La sentenza, definita “storica”, ha incontrato il plauso della società italiana e delle diverse realtà per la tutela dei diritti umani. Ancor prima della pronuncia, alcune di queste avevano presentato le loro opinioni alla Corte, poi messe agli atti. Secondo l’Associazione Luca Coscioni per la libertà di ricerca scientifica e l’Associazione VOX – Osservatorio italiano sui diritti, come si legge nell’atto depositato il 5 marzo 2021, la normativa aveva “carattere discriminatorio nei confronti della donne” ed era “frutto di una concezione della famiglia nemica delle persone e dei loro diritti”. La presidente dell’associazione Rete per la Parità e coordinatrice del Gruppo di Lavoro dell’ASviS (Alleanza italiana per lo Sviluppo Sostenibile) sul Goal 5 dell’Agenda 2030, Rosanna Oliva de Conciliis, ha sottolineato come la dichiarazione di incostituzionalità “contempera due esigenze che sembravano di difficile composizione: riconosce a figli e figlie entrambe le origini, materna e paterna, eliminando così la discriminazione contro le madri, ma permette anche scelte diverse ai genitori se di comune accordo”. Parità, dunque, da un doppio punto di vista.

Ma attenzione a farsi trascinare dall’entusiasmo, sono diversi infatti i punti che nonostante la pronuncia appaiono ancora fumosi e poco chiari. Tre in particolare: il doppio cognome con il succedersi delle generazioni, l’uniformità di cognome tra fratelli e il mancato accordo tra i genitori. Nel primo caso la Consulta ha auspicato una “tempestiva” presa di posizione del legislatore per “impedire che l’attribuzione del cognome di entrambi i genitori comporti, nel succedersi delle generazioni, un meccanismo moltiplicatore che sarebbe lesivo della funzione identitaria del cognome”; nel secondo caso gli ermellini suggeriscono che la scelta del cognome del primogenito venga stabilita come vincolante per i figli successivi così da rispettare “l’interesse del figlio a non vedersi attribuito – con il sacrificio di un profilo che attiene anch’esso alla sua identità familiare – un cognome diverso rispetto a quello di fratelli e sorelle”. Il terzo caso sembra essere quello più complesso: i giudici, infatti, segnalano che in caso di disaccordo i genitori possono rivolgersi allo “strumento che l’ordinamento giuridico già appronta per risolvere il contrasto fra i genitori su scelte di particolare rilevanza riguardanti i figli”, l’intervento del giudice. La domanda tuttavia sorge spontanea (e a rispondere, ancora, dovrà essere il legislatore): in un contesto di assoluta parità, su quali basi il magistrato dovrebbe decidere quale cognome attribuire al figlio?

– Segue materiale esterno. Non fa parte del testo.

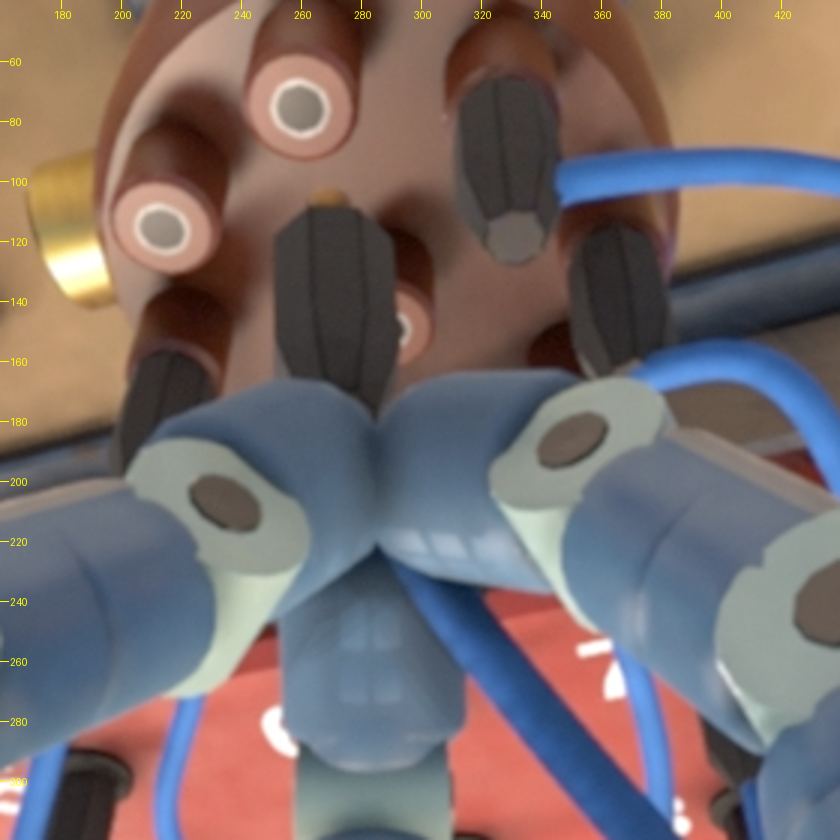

Una quarta questione, ancora, non può essere lasciata indietro, l’omogenitorialità. La distinzione tra madre e padre, materno e paterno, infatti, potrebbe – o dovrebbe – essere presto costretta a tramontare.

Sembra dunque che, nonostante i ritardi e un’evidente remora ad andare avanti – come del resto in molti altri casi in cui al centro del dibattito ci sono i diritti civili -, il Parlamento sia chiamato obbligatoriamente ad agire. E a farlo in fretta. Un mancato intervento potrebbe comportare due gravi conseguenze: il caos anagrafico legato al vuoto legislativo, in primis, seguito dalla vanificazione di un salto in avanti verso la vera eguaglianza – come del resto in molti altri casi in cui al centro del dibattito ci sono i diritti civili.